We recently launched a global research study, “Divides and Dividends: Leadership Actions for a More Sustainable Future,” revealing what a cross-section of the global workforce thinks about their organization’s sustainability efforts and business leaders’ ability to advance the agenda.
To continue the conversation, we hosted an #RRAChat exclusively on Twitter, where we facilitated a discussion for industry thought leaders, as well as our own experts. Here are some of the highlights:
Leaders who understand that stakeholders—employees, customers, shareholders, regulators and communities at large—increasingly expect them to help solve the world’s challenges will be better positioned for growth and more competitive. Employees want to work for companies with a clear purpose—they look for leaders who not only take a stand, but match what they say they will do with meaningful, measurable and consistent actions.
Purpose is the new profit. It’s imperative that organizations have a purpose beyond the balance sheet, one that contributes a positive impact in the world. Purpose-driven companies make more money, have more engaged employees & more loyal customers.
Purpose is a big reason people join, stay or leave an organization. Purpose comes from something that is bigger than your individual self. A consistent purpose is needed across professional and personal life.
A clear purpose - even better, a clear servant purpose that formalizes how your company serves others - sets a common, meaningful path. It helps ensure activities support that purpose daily.
Advancing sustainability in business is more than a matter of policy or process. It is a matter of leadership. There is now an urgent need for sustainable leaders—those who have the vision and skill to pivot their organizations to deliver lasting value for all stakeholders, not just stockholders.
In our study, the greatest barriers to embedding sustainability across business strategy are slow-changing company culture and organizational complexity, followed by a lack of drive from senior leadership and a lack of organizational investment.
Sustainability – like diversity, equality, gender equity, inclusion, social responsibility, equal access to technology, and many other critical issues – MUST be driven from the top down. Or those issues will never get the attention they require – and deserve.
Culture is shaped by habitual behaviors - habits die hard - culture is often the bottleneck dragging down change & innovation.
Companies lacking a stated and credible commitment to sustainability will lose market share, talent, and brand identity to their competitors. Revenues will fall, expenses will rise, productivity will drop, regulatory pressure increase, and shareholders will revolt.
Leaders should not treat sustainability as a matter of brand and reputation management or as an addendum to their core business—for instance, by simply launching a small line of sustainable products or services. Sustainability must be a critical strand of business strategy, motivating the transformation of operations and business models, and ensuring all opportunities are evaluated through a sustainability lens.
Achieving this kind of transformation—a shift towards value creation—is not for the faint-hearted. It requires leadership grit. Leaders and those around them need to be able to see and understand the complex web of cause and effect across market, social, environmental and regulatory variables. They also must be prepared to spearhead true long-termism: the willingness to make disruptive investments and the courage and resilience to stay the course in the face of setbacks and pressure from short-term oriented stakeholders.
54% of C-suite leaders who say value creation is the driving force of sustainability strategy expect to make excellent progress in the next 5 years, compared to 36% of those who say brand management (PR) is the driving force behind sustainability efforts.
Technology can help.
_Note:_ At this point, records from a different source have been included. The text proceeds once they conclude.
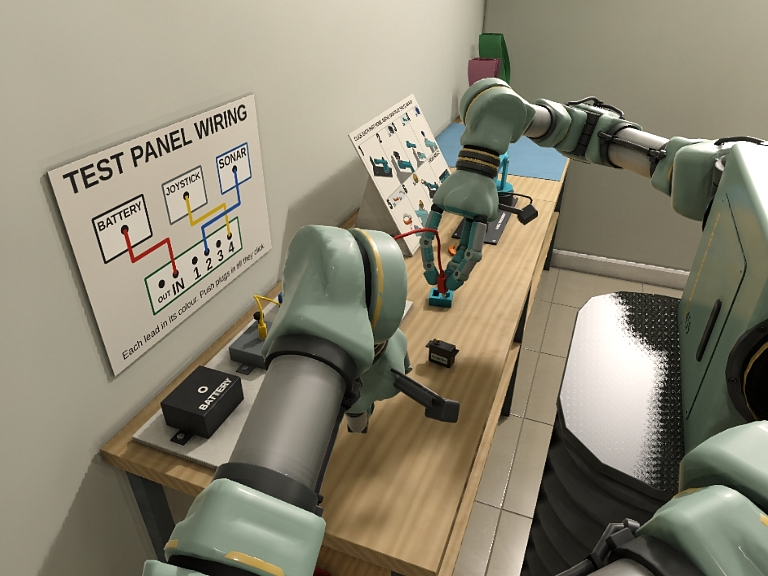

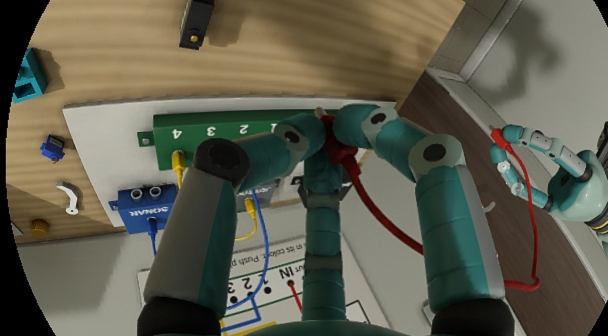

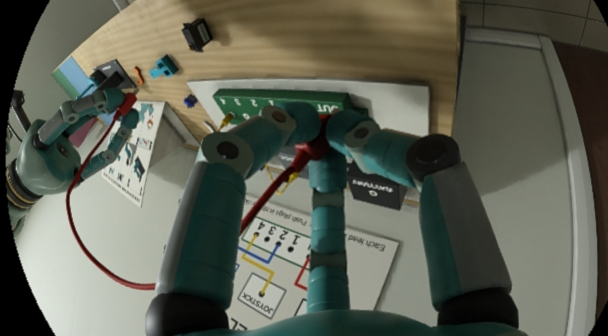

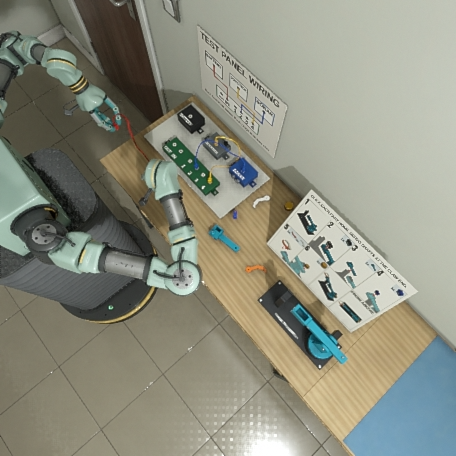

Harnessing a vibrant ecosystem of partners outside the company’s traditional boundaries, building data-rich technology platforms that support growth and innovation & accelerating learning to fuel the talent engine they’ll need to succeed.
Macro level - need political alignment to drive policies, influence sustainable practices of business world. At "me" level - every one of us needs to see it as a priority and make corresponding decisions in how we consume, which companies we invest in, where we work.
Culture is key to making change. Create a culture of transparency and openness to new ideas. Companies can say we are open but need to demonstrate quickly through action.
Next-generation leaders have emerged as the engine room of sustainability action. These future executives are well positioned to carry the sustainability mantle, overcome barriers, change culture and devise better products and services for their customers and consumers. Whether motivated by personal passions and core values, or delegated responsibilities from their C-suite line managers, these up-and-comers are driving sustainability initiatives into the fabric of the organization. Moreover, in many organizations next-generation leaders are the “connective tissue” between C-suite and employees; they can play an essential role in bridging the divides that may exist by closing communication and perception gaps.
Next-gen leaders can drive outcomes because they no longer buy in to the idea that we shouldn’t make our top leaders uncomfortable. And they put their money and loyalty behind that commitment, be it environment, social or governance.
The next-generation leaders are the ones putting the sustainability initiatives into practice. Our research shows that 40% of next-generation leaders have led two or more sustainability projects at their firm.
New leaders have new perspectives, and new energy to drive change. They aren't instilled with a "how we have always done things" mentality and are often willing and eager to push change, especially related to diversity, inclusion and ESG.
The pandemic has demonstrated the difference leadership makes in setting a path. The contrails from leadership don’t evaporate quickly. It is critical that the next generation of leaders think sustainability and inclusion.